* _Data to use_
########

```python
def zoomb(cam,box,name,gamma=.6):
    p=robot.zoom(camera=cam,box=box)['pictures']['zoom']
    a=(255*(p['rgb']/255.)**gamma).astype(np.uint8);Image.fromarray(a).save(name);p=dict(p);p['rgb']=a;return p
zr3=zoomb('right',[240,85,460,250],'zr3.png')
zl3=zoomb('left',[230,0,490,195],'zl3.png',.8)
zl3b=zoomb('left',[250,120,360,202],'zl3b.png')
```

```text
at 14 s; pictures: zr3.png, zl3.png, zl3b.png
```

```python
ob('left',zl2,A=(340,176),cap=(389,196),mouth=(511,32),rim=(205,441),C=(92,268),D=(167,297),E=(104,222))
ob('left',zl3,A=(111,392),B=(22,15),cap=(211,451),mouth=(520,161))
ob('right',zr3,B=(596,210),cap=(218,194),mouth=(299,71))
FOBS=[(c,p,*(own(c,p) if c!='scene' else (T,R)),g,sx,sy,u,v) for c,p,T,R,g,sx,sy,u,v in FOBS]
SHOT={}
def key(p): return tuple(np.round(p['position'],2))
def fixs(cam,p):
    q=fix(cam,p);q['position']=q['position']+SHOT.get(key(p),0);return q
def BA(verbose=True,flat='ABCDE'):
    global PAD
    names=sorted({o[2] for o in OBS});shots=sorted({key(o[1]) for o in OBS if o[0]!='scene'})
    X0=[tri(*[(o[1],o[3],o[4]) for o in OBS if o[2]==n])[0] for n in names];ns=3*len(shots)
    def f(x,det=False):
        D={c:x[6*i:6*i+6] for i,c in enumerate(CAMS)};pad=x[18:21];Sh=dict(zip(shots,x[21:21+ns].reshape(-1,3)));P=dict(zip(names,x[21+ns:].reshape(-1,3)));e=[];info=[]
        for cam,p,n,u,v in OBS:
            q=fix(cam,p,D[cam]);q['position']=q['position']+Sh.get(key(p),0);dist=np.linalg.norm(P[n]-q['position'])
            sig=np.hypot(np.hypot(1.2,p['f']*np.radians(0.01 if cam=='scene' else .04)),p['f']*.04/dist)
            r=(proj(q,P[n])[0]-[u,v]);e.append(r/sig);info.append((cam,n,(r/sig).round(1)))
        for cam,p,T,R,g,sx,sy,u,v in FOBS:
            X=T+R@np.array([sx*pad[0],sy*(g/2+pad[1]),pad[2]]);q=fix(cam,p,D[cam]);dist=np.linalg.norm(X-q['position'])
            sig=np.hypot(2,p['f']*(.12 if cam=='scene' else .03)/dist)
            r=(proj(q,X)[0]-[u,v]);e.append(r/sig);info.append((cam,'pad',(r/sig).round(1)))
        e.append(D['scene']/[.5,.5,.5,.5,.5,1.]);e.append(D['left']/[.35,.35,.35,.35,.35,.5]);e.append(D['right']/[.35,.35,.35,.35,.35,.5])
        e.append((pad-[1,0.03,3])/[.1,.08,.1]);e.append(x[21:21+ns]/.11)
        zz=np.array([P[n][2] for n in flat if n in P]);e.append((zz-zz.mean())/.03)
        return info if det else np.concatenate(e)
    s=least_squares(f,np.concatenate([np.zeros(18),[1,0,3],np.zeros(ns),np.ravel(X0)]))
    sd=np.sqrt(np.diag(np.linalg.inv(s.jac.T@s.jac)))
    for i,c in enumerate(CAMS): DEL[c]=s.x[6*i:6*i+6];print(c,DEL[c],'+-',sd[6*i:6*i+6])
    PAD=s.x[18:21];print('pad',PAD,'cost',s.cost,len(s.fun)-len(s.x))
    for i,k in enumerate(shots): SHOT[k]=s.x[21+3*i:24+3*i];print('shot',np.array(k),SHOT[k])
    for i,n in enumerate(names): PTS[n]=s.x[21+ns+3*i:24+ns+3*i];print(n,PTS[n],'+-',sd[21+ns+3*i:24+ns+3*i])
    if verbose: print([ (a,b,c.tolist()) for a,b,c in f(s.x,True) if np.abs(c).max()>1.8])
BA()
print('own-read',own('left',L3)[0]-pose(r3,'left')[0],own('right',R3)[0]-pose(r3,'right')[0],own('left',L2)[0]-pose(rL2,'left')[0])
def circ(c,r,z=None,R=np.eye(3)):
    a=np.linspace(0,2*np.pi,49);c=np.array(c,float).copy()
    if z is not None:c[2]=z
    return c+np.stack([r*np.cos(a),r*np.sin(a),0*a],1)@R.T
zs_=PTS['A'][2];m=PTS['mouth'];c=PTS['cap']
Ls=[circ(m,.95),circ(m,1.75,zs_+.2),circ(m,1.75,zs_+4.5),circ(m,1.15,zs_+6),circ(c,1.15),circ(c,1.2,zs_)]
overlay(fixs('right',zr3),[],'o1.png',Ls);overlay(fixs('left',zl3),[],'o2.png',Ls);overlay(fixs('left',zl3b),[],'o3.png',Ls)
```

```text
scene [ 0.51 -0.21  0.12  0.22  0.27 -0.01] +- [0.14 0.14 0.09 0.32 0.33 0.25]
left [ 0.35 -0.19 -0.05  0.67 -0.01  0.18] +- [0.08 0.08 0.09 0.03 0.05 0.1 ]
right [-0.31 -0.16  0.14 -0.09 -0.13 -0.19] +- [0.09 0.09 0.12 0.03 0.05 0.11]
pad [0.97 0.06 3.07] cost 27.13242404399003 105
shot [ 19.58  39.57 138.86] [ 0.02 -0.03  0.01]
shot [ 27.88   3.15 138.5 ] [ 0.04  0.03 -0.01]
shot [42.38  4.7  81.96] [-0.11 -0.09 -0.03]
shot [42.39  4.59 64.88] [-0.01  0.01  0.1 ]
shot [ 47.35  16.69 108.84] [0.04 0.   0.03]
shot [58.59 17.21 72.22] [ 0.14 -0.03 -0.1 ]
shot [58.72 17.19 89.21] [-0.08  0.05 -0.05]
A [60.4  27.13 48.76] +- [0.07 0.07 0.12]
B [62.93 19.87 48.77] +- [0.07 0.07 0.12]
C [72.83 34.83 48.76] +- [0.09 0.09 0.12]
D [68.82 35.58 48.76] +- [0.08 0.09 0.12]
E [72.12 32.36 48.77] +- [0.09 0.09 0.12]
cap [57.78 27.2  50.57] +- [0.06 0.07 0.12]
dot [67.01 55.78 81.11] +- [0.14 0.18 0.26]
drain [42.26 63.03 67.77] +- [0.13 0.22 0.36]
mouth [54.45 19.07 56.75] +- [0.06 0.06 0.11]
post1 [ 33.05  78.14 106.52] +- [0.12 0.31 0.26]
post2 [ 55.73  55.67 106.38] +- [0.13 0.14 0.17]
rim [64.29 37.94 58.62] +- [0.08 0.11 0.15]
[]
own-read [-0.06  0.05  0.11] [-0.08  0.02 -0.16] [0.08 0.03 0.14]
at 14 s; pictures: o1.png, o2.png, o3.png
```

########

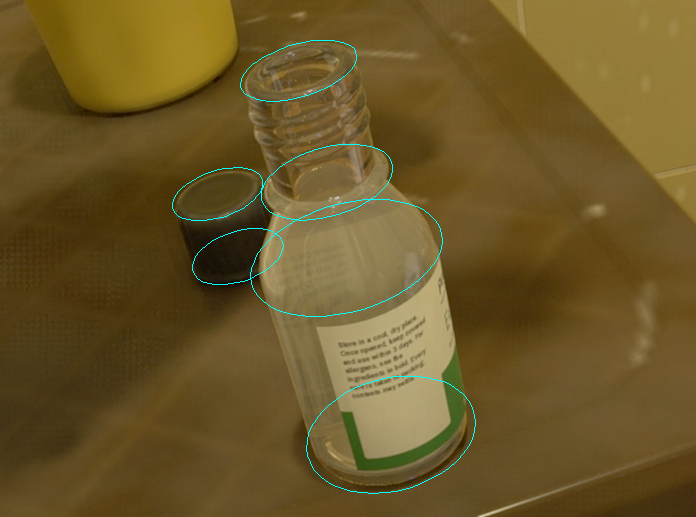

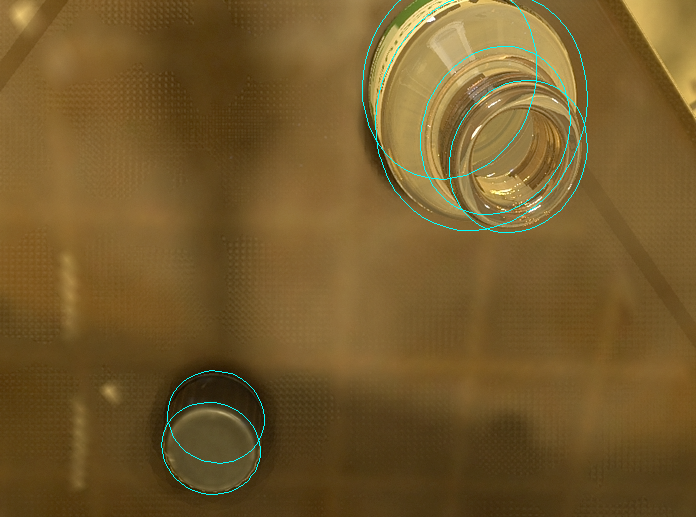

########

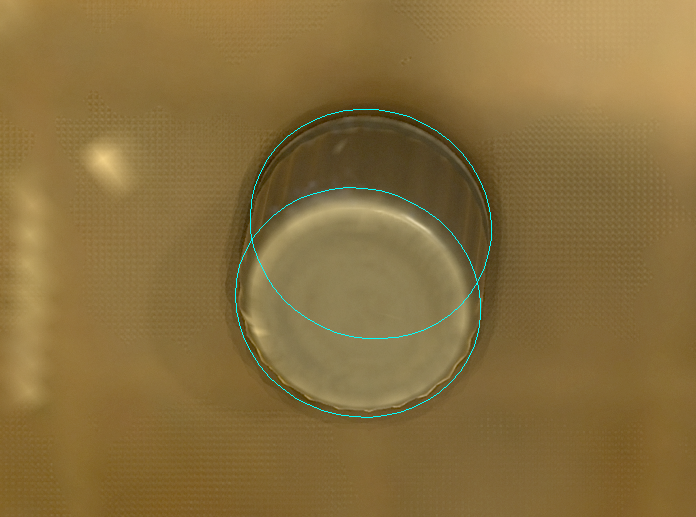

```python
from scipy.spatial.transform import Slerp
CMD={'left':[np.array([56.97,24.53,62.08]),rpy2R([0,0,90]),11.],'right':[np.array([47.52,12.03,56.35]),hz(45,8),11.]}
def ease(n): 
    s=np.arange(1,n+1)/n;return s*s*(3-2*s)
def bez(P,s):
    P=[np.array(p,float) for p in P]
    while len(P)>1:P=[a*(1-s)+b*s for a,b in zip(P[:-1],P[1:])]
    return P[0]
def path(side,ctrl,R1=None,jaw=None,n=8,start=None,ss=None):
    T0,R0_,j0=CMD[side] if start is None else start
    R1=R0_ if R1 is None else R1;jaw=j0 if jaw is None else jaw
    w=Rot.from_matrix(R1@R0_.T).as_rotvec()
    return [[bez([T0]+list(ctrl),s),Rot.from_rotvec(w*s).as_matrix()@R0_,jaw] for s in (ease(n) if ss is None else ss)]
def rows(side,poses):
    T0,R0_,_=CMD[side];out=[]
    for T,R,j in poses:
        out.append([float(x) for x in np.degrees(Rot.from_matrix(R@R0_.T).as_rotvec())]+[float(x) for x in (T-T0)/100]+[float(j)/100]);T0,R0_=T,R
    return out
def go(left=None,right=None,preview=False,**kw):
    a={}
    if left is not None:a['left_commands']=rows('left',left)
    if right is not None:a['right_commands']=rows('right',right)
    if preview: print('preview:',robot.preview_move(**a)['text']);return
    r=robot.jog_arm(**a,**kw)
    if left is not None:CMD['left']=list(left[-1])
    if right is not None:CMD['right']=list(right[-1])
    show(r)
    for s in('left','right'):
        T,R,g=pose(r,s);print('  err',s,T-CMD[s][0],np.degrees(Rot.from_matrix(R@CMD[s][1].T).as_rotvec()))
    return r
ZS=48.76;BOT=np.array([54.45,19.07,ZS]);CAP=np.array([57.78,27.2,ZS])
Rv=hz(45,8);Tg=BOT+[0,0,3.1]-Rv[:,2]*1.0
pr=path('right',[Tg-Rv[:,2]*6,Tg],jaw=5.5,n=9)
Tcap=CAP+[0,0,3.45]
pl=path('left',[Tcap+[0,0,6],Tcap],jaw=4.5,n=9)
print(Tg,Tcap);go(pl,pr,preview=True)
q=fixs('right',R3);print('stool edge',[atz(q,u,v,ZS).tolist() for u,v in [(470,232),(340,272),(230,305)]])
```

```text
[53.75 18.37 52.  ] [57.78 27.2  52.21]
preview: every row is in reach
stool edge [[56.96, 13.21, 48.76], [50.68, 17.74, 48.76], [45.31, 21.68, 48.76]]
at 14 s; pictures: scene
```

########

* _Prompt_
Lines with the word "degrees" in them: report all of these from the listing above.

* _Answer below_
        out.append([float(x) for x in np.degrees(Rot.from_matrix(R@R0_.T).as_rotvec())]+[float(x) for x in (T-T0)/100]+[float(j)/100]);T0,R0_=T,R
        T,R,g=pose(r,s);print('  err',s,T-CMD[s][0],np.degrees(Rot.from_matrix(R@CMD[s][1].T).as_rotvec()))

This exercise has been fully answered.